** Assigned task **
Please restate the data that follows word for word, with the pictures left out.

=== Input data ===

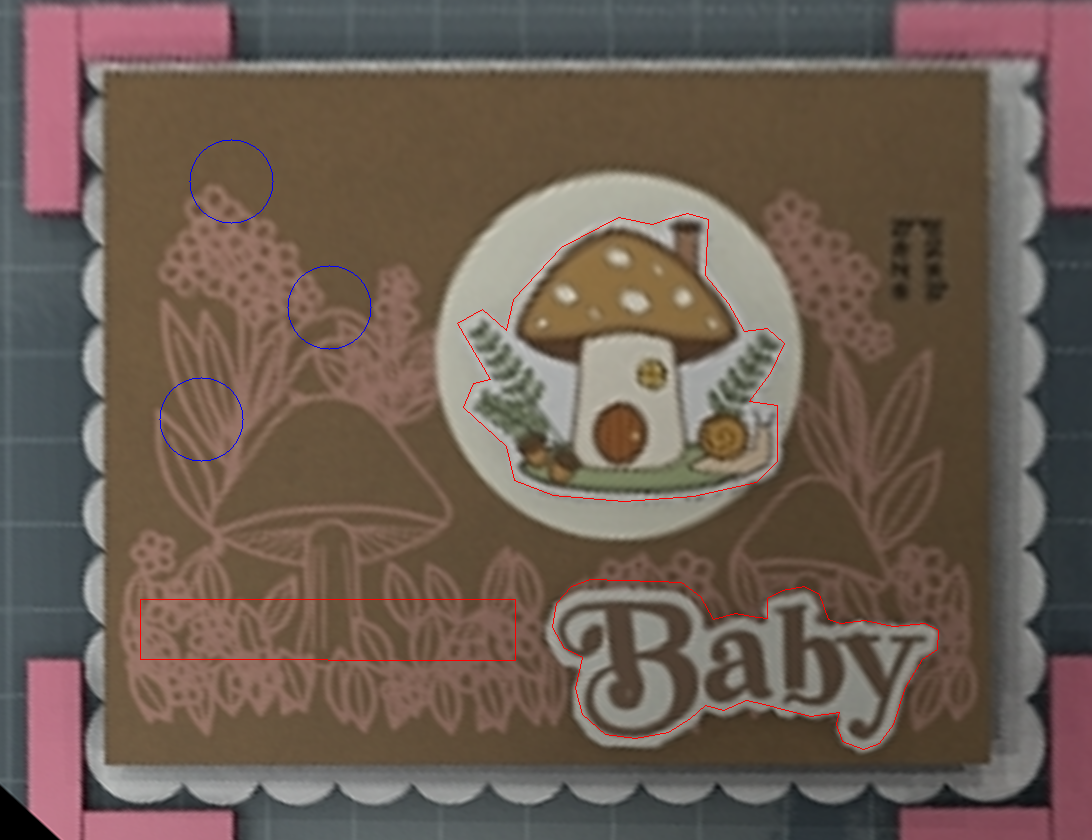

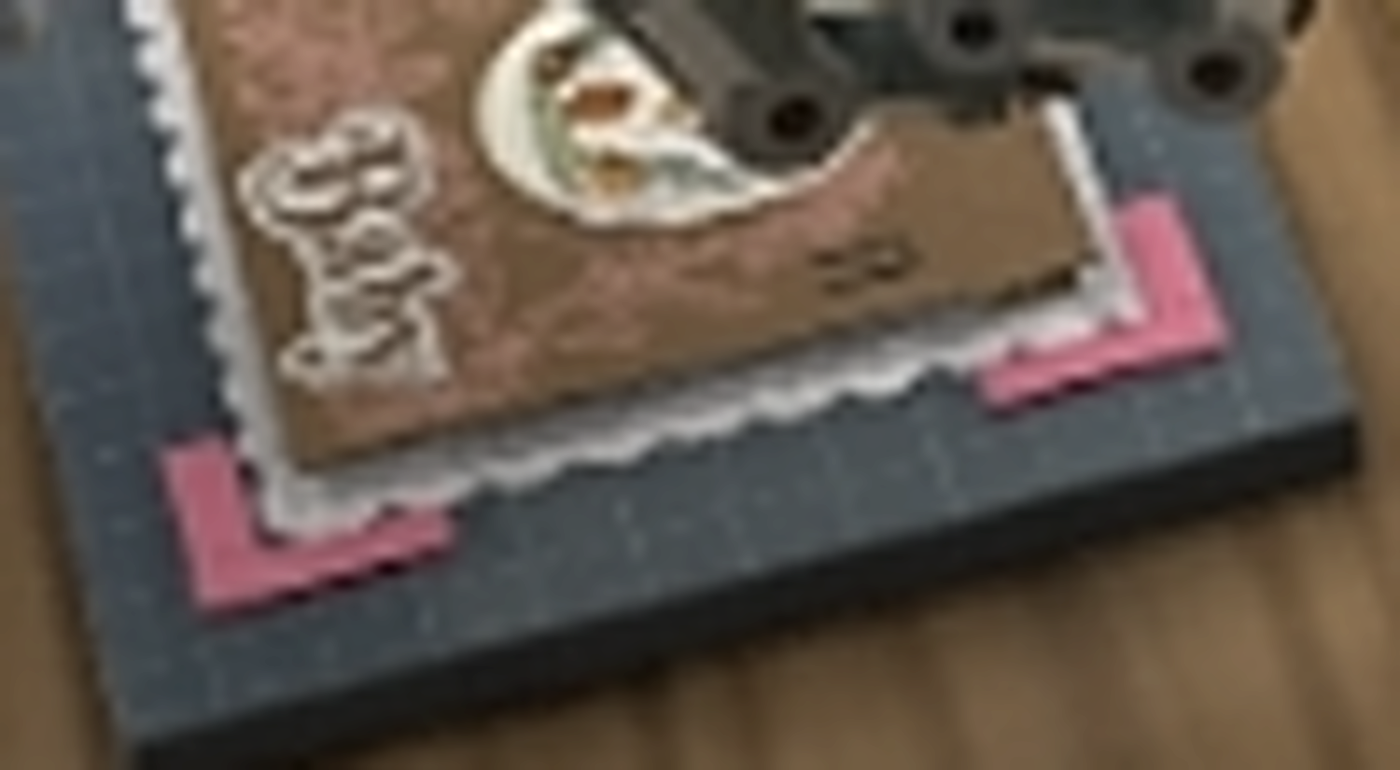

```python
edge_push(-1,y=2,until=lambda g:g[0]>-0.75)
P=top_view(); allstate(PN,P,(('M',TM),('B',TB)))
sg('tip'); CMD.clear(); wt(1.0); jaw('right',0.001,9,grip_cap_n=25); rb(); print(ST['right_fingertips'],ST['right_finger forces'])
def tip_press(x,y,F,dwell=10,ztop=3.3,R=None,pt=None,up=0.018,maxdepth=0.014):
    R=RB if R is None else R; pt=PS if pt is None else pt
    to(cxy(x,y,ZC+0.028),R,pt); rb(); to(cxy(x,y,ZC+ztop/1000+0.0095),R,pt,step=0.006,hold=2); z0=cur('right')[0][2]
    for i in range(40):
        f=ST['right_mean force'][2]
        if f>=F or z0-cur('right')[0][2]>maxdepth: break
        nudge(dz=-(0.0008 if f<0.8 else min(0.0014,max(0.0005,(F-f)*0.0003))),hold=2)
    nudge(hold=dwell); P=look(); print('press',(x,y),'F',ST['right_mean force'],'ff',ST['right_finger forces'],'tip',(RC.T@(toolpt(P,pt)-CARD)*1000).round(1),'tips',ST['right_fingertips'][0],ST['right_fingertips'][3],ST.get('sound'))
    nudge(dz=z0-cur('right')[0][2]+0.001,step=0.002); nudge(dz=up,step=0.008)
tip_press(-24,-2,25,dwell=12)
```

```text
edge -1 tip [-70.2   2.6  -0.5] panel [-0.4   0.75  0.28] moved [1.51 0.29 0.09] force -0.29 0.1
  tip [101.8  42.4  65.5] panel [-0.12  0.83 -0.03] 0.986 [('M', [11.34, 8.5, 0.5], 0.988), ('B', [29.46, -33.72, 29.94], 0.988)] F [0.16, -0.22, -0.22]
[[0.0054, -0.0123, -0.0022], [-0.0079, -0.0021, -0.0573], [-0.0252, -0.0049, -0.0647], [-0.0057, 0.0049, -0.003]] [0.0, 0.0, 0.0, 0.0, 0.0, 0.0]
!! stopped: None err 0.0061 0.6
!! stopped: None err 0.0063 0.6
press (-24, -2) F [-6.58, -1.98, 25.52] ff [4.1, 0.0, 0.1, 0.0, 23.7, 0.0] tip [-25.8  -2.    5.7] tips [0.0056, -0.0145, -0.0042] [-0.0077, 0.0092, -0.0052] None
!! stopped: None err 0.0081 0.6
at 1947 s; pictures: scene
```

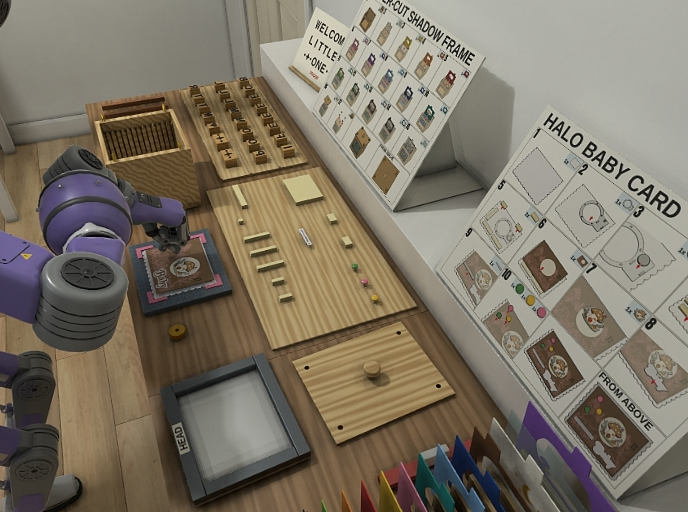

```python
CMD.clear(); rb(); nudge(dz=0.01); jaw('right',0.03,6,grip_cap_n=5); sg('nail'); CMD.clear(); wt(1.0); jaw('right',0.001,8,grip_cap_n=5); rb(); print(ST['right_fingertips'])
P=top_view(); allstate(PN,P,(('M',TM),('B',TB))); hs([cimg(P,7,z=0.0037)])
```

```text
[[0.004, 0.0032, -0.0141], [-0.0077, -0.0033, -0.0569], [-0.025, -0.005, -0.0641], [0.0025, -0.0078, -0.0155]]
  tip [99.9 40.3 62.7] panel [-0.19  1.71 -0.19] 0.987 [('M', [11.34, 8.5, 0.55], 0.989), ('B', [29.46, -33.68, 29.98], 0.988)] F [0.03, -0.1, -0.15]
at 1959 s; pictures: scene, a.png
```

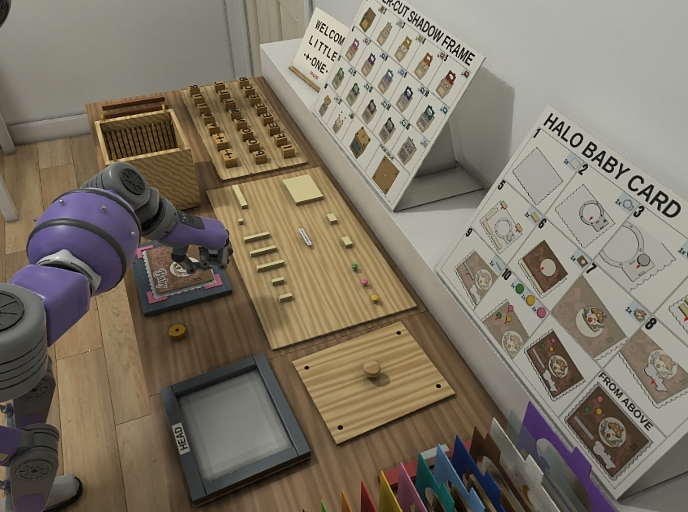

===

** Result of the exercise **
```python
edge_push(-1,y=2,until=lambda g:g[0]>-0.75)
P=top_view(); allstate(PN,P,(('M',TM),('B',TB)))
sg('tip'); CMD.clear(); wt(1.0); jaw('right',0.001,9,grip_cap_n=25); rb(); print(ST['right_fingertips'],ST['right_finger forces'])
def tip_press(x,y,F,dwell=10,ztop=3.3,R=None,pt=None,up=0.018,maxdepth=0.014):
    R=RB if R is None else R; pt=PS if pt is None else pt
    to(cxy(x,y,ZC+0.028),R,pt); rb(); to(cxy(x,y,ZC+ztop/1000+0.0095),R,pt,step=0.006,hold=2); z0=cur('right')[0][2]
    for i in range(40):
        f=ST['right_mean force'][2]
        if f>=F or z0-cur('right')[0][2]>maxdepth: break
        nudge(dz=-(0.0008 if f<0.8 else min(0.0014,max(0.0005,(F-f)*0.0003))),hold=2)
    nudge(hold=dwell); P=look(); print('press',(x,y),'F',ST['right_mean force'],'ff',ST['right_finger forces'],'tip',(RC.T@(toolpt(P,pt)-CARD)*1000).round(1),'tips',ST['right_fingertips'][0],ST['right_fingertips'][3],ST.get('sound'))
    nudge(dz=z0-cur('right')[0][2]+0.001,step=0.002); nudge(dz=up,step=0.008)
tip_press(-24,-2,25,dwell=12)
```

```text
edge -1 tip [-70.2   2.6  -0.5] panel [-0.4   0.75  0.28] moved [1.51 0.29 0.09] force -0.29 0.1
  tip [101.8  42.4  65.5] panel [-0.12  0.83 -0.03] 0.986 [('M', [11.34, 8.5, 0.5], 0.988), ('B', [29.46, -33.72, 29.94], 0.988)] F [0.16, -0.22, -0.22]
[[0.0054, -0.0123, -0.0022], [-0.0079, -0.0021, -0.0573], [-0.0252, -0.0049, -0.0647], [-0.0057, 0.0049, -0.003]] [0.0, 0.0, 0.0, 0.0, 0.0, 0.0]
!! stopped: None err 0.0061 0.6
!! stopped: None err 0.0063 0.6
press (-24, -2) F [-6.58, -1.98, 25.52] ff [4.1, 0.0, 0.1, 0.0, 23.7, 0.0] tip [-25.8  -2.    5.7] tips [0.0056, -0.0145, -0.0042] [-0.0077, 0.0092, -0.0052] None
!! stopped: None err 0.0081 0.6
at 1947 s; pictures: scene
```


```python
CMD.clear(); rb(); nudge(dz=0.01); jaw('right',0.03,6,grip_cap_n=5); sg('nail'); CMD.clear(); wt(1.0); jaw('right',0.001,8,grip_cap_n=5); rb(); print(ST['right_fingertips'])
P=top_view(); allstate(PN,P,(('M',TM),('B',TB))); hs([cimg(P,7,z=0.0037)])
```

```text
[[0.004, 0.0032, -0.0141], [-0.0077, -0.0033, -0.0569], [-0.025, -0.005, -0.0641], [0.0025, -0.0078, -0.0155]]
  tip [99.9 40.3 62.7] panel [-0.19  1.71 -0.19] 0.987 [('M', [11.34, 8.5, 0.55], 0.989), ('B', [29.46, -33.68, 29.98], 0.988)] F [0.03, -0.1, -0.15]
at 1959 s; pictures: scene, a.png
```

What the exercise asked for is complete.